FEATURE: "Innovation Interrupted: During the last decade, U.S. innovation has failed to realize its promise--and that may help explain America's economic woes," by Michael Mandel, BusinessWeek, 15 June 2009.
ALMOST ON THE NEXT FRICKIN' PAGE IN THE SAME ISSUE!!: "Cloud Computing's Big Bag For Business," by Steve Hamm, BusinessWeek, 15 June 2009.
First piece with a good but depressing list of "disappointments," to include: cancer treatments, cloning, fuel-cell-powered cars, gene therapy, improved drug development, miniaturized silicon-based machines, satellite-based internet, speech technology and tissue engineering.
You can't blame the bulk of those disappointments on the cheap dollar or cheap gas (like you can with the fuel-cell-powered cars).

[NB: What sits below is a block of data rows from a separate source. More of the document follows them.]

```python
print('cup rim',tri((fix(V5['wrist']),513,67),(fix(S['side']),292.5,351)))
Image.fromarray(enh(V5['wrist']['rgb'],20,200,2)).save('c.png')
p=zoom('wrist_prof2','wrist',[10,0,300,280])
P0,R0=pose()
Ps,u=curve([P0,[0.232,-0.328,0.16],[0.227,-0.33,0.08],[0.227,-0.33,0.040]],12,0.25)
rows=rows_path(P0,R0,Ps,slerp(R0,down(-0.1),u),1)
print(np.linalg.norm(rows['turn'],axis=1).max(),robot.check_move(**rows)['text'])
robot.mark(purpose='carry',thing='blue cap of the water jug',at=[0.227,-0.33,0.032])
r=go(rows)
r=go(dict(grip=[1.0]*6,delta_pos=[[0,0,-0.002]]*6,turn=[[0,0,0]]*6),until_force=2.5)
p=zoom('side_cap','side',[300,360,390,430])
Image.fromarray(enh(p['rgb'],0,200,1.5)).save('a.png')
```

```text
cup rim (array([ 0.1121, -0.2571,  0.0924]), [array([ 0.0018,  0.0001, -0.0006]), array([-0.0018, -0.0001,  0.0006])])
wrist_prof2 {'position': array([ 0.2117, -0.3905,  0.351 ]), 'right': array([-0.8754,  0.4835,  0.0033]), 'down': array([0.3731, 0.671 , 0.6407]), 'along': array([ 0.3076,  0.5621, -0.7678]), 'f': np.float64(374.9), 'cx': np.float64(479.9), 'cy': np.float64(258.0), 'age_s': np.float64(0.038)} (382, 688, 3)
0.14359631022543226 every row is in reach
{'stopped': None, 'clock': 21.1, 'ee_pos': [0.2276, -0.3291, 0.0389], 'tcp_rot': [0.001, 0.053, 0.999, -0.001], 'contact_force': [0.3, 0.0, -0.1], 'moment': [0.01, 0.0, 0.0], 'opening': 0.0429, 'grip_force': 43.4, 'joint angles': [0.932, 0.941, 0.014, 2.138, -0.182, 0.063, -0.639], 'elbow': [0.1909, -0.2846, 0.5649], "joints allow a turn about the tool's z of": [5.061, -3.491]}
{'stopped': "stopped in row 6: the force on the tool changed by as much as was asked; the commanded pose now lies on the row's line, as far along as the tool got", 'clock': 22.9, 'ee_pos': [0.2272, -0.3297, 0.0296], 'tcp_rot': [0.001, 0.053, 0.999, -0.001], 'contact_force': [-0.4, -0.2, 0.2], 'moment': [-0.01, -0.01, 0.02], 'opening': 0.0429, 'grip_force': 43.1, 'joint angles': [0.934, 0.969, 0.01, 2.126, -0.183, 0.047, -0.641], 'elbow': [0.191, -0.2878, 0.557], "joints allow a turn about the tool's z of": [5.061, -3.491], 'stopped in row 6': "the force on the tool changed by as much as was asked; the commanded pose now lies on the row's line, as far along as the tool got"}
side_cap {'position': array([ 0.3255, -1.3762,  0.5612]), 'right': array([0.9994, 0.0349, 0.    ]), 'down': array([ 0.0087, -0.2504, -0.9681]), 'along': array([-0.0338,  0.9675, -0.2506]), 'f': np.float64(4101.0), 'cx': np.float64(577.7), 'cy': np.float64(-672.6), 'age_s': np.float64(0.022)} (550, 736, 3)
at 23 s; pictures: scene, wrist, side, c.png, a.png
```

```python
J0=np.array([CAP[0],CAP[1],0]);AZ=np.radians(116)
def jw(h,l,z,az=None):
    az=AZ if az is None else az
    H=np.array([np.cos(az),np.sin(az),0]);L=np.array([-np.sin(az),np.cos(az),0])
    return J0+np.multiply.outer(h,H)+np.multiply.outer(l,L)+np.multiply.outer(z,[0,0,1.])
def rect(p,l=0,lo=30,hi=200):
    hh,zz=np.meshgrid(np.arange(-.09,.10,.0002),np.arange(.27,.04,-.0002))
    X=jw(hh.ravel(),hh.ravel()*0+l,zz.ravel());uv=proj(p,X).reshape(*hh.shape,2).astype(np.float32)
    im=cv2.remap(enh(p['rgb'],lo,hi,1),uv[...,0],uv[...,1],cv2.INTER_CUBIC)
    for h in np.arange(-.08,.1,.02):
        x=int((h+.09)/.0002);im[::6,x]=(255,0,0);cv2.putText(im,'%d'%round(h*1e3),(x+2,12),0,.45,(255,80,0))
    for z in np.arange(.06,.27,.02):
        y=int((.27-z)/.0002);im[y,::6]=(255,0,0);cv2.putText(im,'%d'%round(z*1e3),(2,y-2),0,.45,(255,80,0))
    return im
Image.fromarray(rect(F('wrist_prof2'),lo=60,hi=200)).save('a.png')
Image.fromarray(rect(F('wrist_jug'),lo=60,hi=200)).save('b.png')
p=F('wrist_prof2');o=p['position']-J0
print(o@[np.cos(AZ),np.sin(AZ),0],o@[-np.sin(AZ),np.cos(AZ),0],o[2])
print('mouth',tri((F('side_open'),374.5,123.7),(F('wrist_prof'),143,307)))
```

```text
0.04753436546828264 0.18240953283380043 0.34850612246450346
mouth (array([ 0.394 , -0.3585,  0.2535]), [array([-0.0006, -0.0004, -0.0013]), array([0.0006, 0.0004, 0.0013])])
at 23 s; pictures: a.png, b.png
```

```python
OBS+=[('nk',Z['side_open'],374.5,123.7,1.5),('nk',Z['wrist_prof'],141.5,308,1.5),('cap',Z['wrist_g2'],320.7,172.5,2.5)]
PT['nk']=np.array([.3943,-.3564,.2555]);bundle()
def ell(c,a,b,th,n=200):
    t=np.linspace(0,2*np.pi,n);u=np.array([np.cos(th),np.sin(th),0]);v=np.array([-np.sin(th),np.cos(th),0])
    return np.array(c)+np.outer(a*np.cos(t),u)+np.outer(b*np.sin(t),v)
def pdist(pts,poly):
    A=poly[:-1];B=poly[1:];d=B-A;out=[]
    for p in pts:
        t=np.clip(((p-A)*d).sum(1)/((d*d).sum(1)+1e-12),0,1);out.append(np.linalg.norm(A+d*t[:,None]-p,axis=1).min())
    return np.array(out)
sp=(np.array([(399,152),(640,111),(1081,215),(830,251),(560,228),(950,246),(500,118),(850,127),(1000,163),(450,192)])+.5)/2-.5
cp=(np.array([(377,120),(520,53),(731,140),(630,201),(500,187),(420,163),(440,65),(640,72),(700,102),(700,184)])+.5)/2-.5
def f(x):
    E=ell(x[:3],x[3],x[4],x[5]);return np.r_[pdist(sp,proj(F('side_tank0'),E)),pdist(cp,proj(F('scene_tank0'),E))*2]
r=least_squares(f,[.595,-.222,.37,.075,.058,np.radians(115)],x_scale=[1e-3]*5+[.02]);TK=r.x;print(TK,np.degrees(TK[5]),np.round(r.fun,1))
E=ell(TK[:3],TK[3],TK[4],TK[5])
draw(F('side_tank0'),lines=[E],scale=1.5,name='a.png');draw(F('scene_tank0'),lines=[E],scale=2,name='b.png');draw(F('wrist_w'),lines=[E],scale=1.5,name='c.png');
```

The argument here is that, outside of high-profile IT advances, innovation in the U.S. has really lagged in the last decade.
A lot of the problems, we are told, had to do with commercialization, meaning turning the technology into products that people wanted to buy.
A big clue on this failure: we now import more high-tech than we sell abroad, something that wasn't the case in the late 1990s. College-degree earners' wages have also not risen as one would expect in a great period of innovation, nor have death rates improved much--despite all the money spent on health care.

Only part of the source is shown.